The most obvious example of this was the Colonial Pipeline incident, which saw Russian-affiliated hackers take down the largest fuel pipeline in the US, causing gas shortages across the East Coast. Cyber warfare is something most developed nation-states now engage with, either via proxy threat actors or their own cybersecurity departments.
The Constantly Shifting Threat Landscape
Perhaps most terrifying about this new form of warfare is the breadth and depth of attack options available to these groups. Cybersecurity threats, attack methods, and software vulnerabilities are constantly being developed and updated, with advanced persistent threat (APT) groups and state-sponsored threat actors often at the cutting edge of these new techniques.
This means cybersecurity professionals working to protect against these malicious actors must concern themselves not only with known threats and vulnerabilities but also with newly developing techniques and challenges. This places cybersecurity professionals intrinsically on the back foot while offering attackers ample opportunities for success.
The Solution: War Games for the 21st Century
When dealing with a problem as vast and as complex as this, the old adage of “fail to prepare, prepare to fail” rings true. Threat researchers and law enforcement entities need to understand as much as possible about the APT groups they are dealing with to combat them effectively.
To gain this level of insight, some organizations have begun executing war-game-like exercises against the threat actors themselves to garner critical information about how the groups operate. In the process, security researchers have identified technical mistakes they can use to hinder the activities of these actors or shut them down completely.
One example of this was researched by SafeBreach Labs, which investigated an APT responsible for a decade-long data collection malware campaign. Extensive research into the malware allowed the researchers to ascertain that the threat actor operates out of Gaza, Palestine.
Bad authentication processes enacted by the threat actor allowed researchers to access the attacker’s systems without authentication, as well as the keylogger exfiltration scheme. This access provided the research team with mountains of data, including phone call recordings, microphone hijacks, CV files and images belonging primarily to Gaza residents, as well as other Middle Eastern countries.
Overall, researchers were able to access 50 GB of compressed data, which provided valuable context not only about the rudimentary mistakes made by this APT but the geopolitical reasoning behind this activity.

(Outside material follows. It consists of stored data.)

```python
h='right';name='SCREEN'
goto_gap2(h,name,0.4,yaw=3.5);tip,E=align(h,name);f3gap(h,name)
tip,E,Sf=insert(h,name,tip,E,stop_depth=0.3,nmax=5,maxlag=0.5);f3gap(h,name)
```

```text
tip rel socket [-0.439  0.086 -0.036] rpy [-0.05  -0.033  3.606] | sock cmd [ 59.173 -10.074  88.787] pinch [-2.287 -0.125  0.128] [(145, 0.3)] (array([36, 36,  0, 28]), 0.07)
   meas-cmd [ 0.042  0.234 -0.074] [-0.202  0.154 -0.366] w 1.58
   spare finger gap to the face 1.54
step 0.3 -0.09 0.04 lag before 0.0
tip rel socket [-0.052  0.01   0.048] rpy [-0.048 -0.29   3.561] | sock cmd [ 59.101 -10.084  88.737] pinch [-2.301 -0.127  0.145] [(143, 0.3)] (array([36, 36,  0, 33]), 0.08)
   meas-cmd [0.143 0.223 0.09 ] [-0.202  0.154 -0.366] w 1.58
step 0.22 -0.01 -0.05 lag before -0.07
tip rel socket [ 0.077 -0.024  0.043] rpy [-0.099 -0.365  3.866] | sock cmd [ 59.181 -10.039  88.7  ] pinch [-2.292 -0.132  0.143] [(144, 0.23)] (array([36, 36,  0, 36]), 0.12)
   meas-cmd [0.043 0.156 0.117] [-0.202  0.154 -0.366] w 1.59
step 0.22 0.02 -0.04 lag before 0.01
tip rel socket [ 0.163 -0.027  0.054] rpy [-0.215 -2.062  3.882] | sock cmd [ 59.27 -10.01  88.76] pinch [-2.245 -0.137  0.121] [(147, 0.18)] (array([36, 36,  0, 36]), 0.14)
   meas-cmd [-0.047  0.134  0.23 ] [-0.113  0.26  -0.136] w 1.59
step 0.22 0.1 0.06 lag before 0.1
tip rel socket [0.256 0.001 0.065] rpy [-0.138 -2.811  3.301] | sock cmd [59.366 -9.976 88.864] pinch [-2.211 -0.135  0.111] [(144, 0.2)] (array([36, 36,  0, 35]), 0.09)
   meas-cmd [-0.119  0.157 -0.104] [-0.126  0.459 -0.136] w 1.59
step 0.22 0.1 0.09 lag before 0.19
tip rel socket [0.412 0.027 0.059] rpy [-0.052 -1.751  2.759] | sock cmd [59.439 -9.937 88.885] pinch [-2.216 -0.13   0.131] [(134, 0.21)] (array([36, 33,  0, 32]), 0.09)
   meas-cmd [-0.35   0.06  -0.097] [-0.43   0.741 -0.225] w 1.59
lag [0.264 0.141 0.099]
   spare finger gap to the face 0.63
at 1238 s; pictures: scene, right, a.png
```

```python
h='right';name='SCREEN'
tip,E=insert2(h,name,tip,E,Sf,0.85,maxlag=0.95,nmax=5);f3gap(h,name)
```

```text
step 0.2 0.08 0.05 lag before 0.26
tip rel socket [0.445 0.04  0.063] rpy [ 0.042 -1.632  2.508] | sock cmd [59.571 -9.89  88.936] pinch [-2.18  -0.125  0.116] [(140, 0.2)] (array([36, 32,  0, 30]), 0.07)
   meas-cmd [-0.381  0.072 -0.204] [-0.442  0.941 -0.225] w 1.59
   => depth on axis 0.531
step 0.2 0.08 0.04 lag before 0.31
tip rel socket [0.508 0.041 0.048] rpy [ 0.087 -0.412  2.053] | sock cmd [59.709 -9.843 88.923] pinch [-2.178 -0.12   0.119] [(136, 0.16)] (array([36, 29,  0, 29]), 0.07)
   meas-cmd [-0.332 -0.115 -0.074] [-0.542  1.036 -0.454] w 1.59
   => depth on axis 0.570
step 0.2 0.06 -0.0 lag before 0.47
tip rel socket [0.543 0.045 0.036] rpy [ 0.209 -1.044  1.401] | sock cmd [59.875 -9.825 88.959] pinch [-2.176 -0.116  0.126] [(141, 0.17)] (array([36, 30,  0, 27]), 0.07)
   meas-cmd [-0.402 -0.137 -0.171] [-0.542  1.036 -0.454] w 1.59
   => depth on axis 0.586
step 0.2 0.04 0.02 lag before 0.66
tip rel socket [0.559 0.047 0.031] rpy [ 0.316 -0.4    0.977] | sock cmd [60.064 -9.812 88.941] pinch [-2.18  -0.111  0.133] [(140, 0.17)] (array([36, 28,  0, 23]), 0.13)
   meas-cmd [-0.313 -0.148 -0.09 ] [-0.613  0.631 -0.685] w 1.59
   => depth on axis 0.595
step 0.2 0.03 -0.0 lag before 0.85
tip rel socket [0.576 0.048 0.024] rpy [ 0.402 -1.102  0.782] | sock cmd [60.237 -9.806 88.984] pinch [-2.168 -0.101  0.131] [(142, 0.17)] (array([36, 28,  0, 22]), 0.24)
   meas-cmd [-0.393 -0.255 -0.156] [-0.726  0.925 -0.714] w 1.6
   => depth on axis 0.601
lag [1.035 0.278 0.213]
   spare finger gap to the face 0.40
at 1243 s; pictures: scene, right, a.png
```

This knowledge of the threat actor’s motivations and security weaknesses gives security teams the upper hand.
This type of original research – and, more broadly, BAS technology – is of paramount importance, not only for modern governments but also for modern enterprises. An adept BAS provider will have one foot in the defensive landscape, and one actively monitoring the murky underground of cybercrime to research, discover, and catalogue new attacks, leveraging both data streams to help their customers prepare.
Conclusion: Prepare to Prevent
Modern businesses are increasingly vulnerable to cyber-attacks, and the current geopolitical situation means that their networks, intellectual property, and profits can be used as pawns in the constant battles between nation-states and affiliated cybercrime groups.
The ‘war games’ of BAS place these vulnerabilities in the context of business risk and ensure that security teams are armed with up-to-date information and proactive tactics to navigate the ever-changing and increasingly complex threat landscape, at a time when these kinds of threats are no longer an IT department concern, but a C-level concern. To be unprepared in the modern era of cyberwarfare could have devastating consequences, and no organization can afford to be left behind.